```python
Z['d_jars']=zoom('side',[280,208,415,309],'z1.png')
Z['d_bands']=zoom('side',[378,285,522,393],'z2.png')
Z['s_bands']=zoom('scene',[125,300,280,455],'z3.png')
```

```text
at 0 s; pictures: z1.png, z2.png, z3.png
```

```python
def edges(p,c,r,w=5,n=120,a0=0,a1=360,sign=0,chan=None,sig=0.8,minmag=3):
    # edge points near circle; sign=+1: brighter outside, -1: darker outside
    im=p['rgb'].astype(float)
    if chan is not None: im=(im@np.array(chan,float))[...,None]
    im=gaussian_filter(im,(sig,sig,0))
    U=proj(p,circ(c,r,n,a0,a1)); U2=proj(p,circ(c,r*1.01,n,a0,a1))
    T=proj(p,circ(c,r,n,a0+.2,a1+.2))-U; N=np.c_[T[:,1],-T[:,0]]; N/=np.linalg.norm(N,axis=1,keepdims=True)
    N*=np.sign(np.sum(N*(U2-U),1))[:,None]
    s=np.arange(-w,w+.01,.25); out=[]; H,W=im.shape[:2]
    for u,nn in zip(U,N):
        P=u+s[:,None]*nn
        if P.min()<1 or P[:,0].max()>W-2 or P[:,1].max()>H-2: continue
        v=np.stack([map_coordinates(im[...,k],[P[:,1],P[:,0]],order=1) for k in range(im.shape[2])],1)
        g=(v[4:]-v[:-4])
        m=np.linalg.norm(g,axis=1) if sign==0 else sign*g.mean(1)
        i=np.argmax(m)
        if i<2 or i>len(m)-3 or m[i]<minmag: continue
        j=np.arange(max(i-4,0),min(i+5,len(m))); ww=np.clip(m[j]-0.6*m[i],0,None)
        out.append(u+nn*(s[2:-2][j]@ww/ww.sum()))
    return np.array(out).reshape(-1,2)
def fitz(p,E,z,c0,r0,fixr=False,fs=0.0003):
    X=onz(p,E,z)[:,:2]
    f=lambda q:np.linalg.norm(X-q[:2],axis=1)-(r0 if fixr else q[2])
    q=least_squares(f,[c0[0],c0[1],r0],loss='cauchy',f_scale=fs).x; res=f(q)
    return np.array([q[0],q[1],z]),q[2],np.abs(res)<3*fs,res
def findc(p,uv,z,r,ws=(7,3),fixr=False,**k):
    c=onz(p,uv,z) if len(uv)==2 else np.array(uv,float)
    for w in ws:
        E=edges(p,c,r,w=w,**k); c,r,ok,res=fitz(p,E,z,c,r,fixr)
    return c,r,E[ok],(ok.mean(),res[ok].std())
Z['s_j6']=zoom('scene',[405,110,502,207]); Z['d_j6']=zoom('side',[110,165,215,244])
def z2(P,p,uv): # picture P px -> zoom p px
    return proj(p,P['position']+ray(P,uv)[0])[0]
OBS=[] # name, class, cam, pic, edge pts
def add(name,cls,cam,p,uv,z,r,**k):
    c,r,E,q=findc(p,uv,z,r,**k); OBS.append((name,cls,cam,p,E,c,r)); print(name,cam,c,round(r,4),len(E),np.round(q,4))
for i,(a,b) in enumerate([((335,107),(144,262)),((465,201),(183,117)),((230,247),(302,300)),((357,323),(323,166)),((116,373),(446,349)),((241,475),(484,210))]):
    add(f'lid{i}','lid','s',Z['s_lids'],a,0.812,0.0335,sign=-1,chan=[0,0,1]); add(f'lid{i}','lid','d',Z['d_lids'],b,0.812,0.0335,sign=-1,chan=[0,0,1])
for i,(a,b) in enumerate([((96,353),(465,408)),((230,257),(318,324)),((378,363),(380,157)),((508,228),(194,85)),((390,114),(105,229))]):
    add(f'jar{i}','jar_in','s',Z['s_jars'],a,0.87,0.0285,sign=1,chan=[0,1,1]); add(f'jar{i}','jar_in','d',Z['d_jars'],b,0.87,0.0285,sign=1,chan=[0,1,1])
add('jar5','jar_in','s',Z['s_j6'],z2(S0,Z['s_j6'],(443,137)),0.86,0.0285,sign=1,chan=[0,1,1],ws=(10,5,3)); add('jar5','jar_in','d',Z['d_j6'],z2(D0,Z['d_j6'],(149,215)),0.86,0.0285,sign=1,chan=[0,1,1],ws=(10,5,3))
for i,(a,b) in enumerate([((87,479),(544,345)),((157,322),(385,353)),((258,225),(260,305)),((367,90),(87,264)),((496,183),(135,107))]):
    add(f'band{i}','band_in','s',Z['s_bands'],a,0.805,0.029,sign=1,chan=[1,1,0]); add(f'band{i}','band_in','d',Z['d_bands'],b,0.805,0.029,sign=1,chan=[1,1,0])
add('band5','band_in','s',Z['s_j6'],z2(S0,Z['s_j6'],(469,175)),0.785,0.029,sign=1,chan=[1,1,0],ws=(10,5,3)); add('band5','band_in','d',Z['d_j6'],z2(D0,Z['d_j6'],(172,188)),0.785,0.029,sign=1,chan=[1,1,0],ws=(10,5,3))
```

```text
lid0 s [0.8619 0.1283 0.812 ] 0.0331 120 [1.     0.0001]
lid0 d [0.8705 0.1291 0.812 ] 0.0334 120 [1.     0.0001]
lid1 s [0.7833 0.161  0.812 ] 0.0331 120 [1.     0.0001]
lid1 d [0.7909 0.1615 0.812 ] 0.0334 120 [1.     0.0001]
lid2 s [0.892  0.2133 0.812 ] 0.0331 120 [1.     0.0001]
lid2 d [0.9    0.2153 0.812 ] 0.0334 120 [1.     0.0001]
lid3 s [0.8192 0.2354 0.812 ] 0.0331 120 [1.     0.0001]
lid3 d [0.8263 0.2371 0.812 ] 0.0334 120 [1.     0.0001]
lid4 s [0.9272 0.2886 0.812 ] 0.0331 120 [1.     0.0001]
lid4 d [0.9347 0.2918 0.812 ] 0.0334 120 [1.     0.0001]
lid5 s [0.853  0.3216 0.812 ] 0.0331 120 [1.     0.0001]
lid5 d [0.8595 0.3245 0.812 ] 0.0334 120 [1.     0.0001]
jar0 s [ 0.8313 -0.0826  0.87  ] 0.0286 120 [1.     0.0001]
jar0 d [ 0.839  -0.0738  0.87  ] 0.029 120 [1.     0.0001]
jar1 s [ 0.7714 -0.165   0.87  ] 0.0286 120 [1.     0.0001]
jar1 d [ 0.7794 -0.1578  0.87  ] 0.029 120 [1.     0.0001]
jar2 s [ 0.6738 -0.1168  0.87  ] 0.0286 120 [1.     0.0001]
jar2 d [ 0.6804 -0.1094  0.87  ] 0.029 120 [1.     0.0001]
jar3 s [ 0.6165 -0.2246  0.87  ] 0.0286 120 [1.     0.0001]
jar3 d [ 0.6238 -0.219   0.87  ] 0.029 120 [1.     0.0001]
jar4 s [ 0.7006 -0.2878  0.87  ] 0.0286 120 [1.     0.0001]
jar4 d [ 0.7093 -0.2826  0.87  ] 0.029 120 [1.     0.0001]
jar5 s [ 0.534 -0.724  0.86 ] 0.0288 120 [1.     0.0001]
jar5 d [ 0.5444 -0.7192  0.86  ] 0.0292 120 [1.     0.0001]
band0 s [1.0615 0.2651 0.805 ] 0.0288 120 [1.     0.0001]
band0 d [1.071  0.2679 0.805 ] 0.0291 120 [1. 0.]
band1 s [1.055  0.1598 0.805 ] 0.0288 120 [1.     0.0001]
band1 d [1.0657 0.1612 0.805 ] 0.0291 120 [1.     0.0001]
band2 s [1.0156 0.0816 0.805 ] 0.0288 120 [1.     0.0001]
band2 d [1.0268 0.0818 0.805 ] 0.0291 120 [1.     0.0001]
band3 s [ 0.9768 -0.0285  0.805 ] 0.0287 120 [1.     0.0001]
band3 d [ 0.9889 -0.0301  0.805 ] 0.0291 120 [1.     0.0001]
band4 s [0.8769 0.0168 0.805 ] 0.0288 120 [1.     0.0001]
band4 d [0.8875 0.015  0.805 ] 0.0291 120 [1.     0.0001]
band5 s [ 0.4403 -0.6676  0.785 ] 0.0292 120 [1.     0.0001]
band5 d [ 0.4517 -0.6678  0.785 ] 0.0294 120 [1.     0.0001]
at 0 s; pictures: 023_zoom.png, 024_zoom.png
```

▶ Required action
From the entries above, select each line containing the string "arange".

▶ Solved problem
    s=np.arange(-w,w+.01,.25); out=[]; H,W=im.shape[:2]
        j=np.arange(max(i-4,0),min(i+5,len(m))); ww=np.clip(m[j]-0.6*m[i],0,None)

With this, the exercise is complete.